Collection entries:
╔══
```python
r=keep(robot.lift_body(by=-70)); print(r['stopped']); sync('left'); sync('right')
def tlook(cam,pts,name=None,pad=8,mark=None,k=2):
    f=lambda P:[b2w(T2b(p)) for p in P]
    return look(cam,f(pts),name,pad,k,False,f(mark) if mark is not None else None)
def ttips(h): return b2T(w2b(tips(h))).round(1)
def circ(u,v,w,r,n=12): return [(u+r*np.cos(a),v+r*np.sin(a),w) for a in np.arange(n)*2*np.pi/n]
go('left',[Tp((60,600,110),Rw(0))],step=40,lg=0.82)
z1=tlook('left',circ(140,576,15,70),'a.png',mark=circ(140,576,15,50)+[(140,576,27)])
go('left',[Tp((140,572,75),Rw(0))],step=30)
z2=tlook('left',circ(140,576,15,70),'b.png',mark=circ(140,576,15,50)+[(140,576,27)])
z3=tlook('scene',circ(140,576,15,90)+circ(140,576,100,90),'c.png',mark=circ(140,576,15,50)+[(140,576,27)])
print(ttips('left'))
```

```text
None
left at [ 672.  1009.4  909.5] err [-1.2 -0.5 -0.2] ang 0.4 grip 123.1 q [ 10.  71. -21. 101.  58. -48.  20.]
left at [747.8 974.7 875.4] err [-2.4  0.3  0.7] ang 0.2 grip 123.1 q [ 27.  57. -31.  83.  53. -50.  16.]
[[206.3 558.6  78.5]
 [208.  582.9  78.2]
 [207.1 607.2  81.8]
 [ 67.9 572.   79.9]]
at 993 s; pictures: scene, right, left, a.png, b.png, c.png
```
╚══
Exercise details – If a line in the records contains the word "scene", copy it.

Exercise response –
z3=tlook('scene',circ(140,576,15,90)+circ(140,576,100,90),'c.png',mark=circ(140,576,15,50)+[(140,576,27)])
at 993 s; pictures: scene, right, left, a.png, b.png, c.png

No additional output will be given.